Przypomnijmy, że w 24. minucie spotkania Korony Kielce z Piastem Gliwice (0:1) wychodzący do prostopadłego podania Wojciech Małecki zderzył się z rozpędzonym napastnikiem gości - Rubenem Jurado. Po interwencji masażystów 23-latek próbował kontynuować grę, ale szybko okazało się, że jest to niemożliwe. - Wybiłem ten rzut wolny, ale zamiast jednej piłki widziałem trzy i wszystkie podskakiwały... i tak szczęście, że w nią trafiłem - mówi cytowany przez oficjalną stronę internetową złocisto-krwistych Małecki.
[ad=rectangle]
W 31. minucie urodzony w Elblągu zawodnik został zmieniony przez rezerwowego bramkarz, Ołeksija Szlakotina, a następnie przetransportowany do kieleckiego szpitala, gdzie zdiagnozowano u niego uszkodzenie kości czołowej czaszki.

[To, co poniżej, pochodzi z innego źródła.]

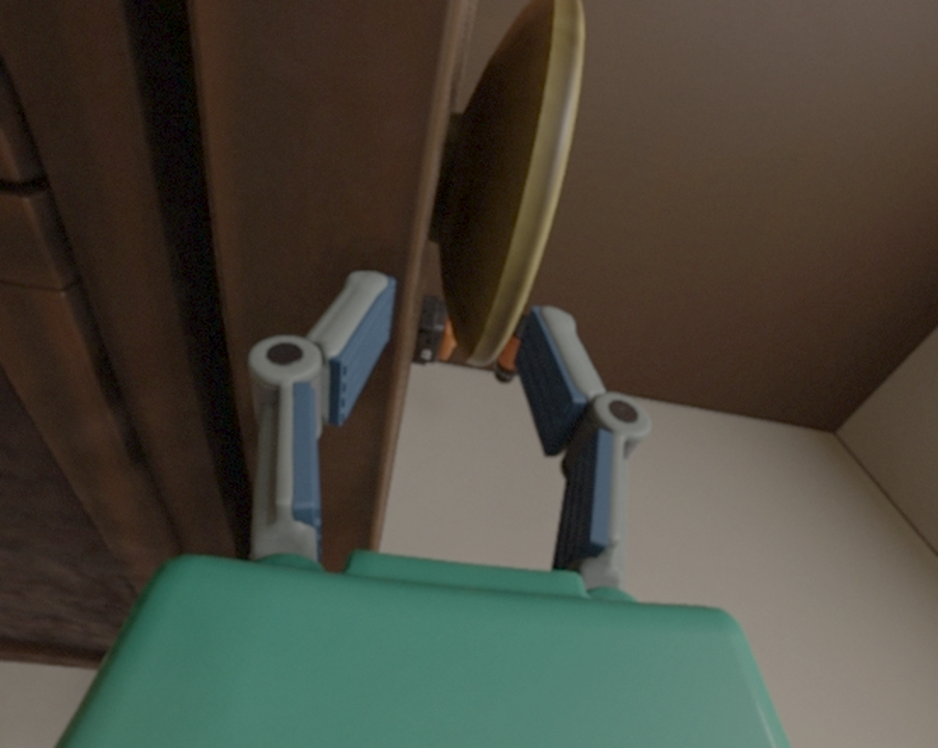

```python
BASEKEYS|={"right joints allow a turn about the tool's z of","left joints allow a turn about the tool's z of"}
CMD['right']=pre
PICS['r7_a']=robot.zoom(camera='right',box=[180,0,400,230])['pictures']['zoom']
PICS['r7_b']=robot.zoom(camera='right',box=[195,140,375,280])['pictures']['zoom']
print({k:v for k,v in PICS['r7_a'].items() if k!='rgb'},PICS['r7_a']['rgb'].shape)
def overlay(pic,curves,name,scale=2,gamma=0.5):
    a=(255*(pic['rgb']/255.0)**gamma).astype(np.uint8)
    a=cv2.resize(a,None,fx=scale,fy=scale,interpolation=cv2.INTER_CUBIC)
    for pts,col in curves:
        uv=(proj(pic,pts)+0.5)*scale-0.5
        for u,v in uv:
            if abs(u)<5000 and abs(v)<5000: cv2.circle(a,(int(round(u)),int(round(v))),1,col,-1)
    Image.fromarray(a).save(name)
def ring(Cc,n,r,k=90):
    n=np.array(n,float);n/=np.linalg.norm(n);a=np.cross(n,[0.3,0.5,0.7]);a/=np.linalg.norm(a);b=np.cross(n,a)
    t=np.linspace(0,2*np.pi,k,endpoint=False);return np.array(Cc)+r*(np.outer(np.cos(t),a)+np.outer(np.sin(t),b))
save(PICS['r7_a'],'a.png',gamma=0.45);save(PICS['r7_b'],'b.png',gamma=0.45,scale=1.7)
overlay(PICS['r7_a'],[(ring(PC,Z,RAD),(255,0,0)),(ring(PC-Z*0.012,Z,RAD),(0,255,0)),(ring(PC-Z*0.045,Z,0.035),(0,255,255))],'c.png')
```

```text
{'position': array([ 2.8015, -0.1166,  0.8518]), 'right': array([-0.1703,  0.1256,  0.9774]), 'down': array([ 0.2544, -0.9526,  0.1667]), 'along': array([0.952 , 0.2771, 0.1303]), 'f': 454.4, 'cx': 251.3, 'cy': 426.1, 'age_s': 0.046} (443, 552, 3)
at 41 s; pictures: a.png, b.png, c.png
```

Pierwotnie informowano, że Małecki w trybie pilnym przejdzie operację. Teraz okazuje się, że zabieg chirurgiczny co prawda będzie miał miejsce, ale dopiero za kilka dni - po tym jak zawodnikowi zejdzie z twarzy opuchlizna. Odbędzie się on w jednej z krakowskich klinik, a polegać będzie na usunięciu połamanych kości.
Co ciekawe mimo poważnej kontuzji 23-latek, którego pauza może trwać od 3 do 6 miesięcy, nie traci poczucia humoru i z pozytywnym nastawieniem czeka, najpierw na operację, a następnie na cały proces rekonwalescencji. - Wyjmą co mają wyjąć i wstawią jakąś blaszkę – wrócę jeszcze silniejszy, jak gladiator! Chciałbym, żeby to się szybko potoczyło, żeby było już po wszystkim, żebym mógł wrócić do drużyny i przygotowywać się z nimi do nowego sezonu. Wierzę, że tak będzie! - stwierdził, po chwili kontynuując. - Całe szczęście, że ma duże kości łuków brwiowych, to mam dużą strefę zgniotu. Jestem bezpieczny jak Volvo.